Regia: Katia Berardi
Collaborazione di: Pierluigi Siena
Riprese: Rudy Cocer
Copyright: Provincia Autonoma di Bolzano
Anno: 2001
Durata: 15′
L’ufficio Cultura Italiana e la Provincia Autonoma di Bolzano presenta un’altra iniziativa per capire l’arte attraverso un percorso guidato.
Gino Severini (Cortona 1883 – Parigi 1966)

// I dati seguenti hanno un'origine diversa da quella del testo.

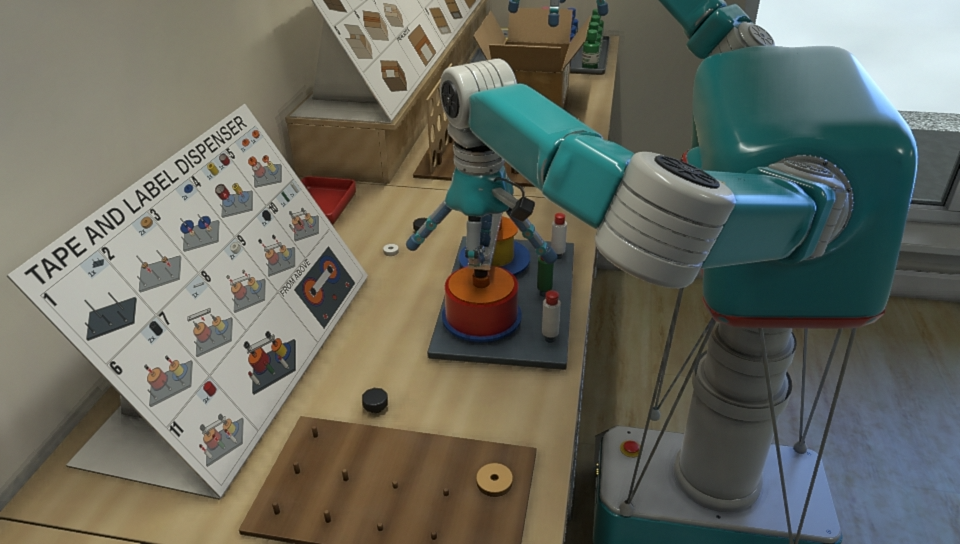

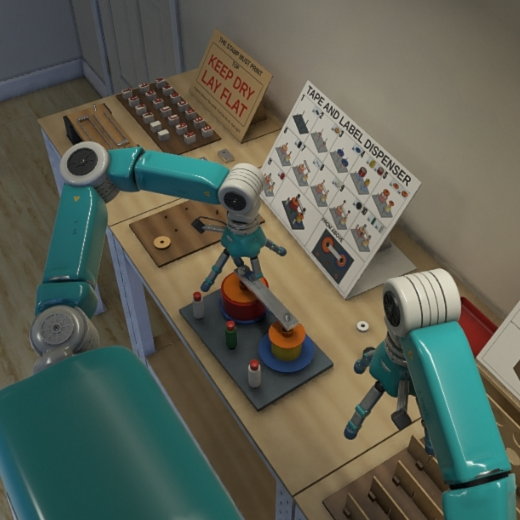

Interventi: Pier Luigi Siena, Romana Severini, figlia del pittore, Daniela Fonti, curatrice della mostra “Severini futurista”, Museo Gugenheim, Venezia Inizia a dipingere molto giovane a Roma dove conosce Umberto Boccioni e con lui frequenta lo studio di Giacomo Balla, artista già affermato da cui ricava i primi contatti con il post-impressionismo e la tecnica divisionista, che influenzeranno le sue prime composizioni
(Via di Porta Pinciana al tramonto, 1903).
A Parigi, dove si trasferisce nel 1906, Severini conosce l’arte di Seurat, stringe amicizia con Modigliani e può ammirare le opere cubiste di Picasso e Braque.
Nel 1910 aderisce al Manifesto della pittura futurista, assieme a Balla, Boccioni, Carrà e Russolo e negli anni seguenti svolge una proficua funzione di tramite tra l’arte degli amici futuristi e gli ultimi sviluppi della ricerca artistica raggiunti nella capitale francese, in particolare con il cubismo.
A Parigi frequenta oltre ai circoli di intellettuali, i cabarets ed i locali di Mont Martre, dipingendo scene di vita notturna. Sono di questo periodo opere come Le chat noir, (1912), La dance du Pan Pan a Monico, una tela che sintetizza cubismo e futurismo (distrutta durante il nazismo e ridipinta nel 1959 da Severini stesso, in base a fotografie), le prime Danzatrici, che rivelano una “Weltanschaung” (visione della realtà ) del tutto rinnovata, in seguito alle teorizzazioni futuriste di Marinetti, ma anche e soprattutto per una nuova concezione della pittura da parte di Severini.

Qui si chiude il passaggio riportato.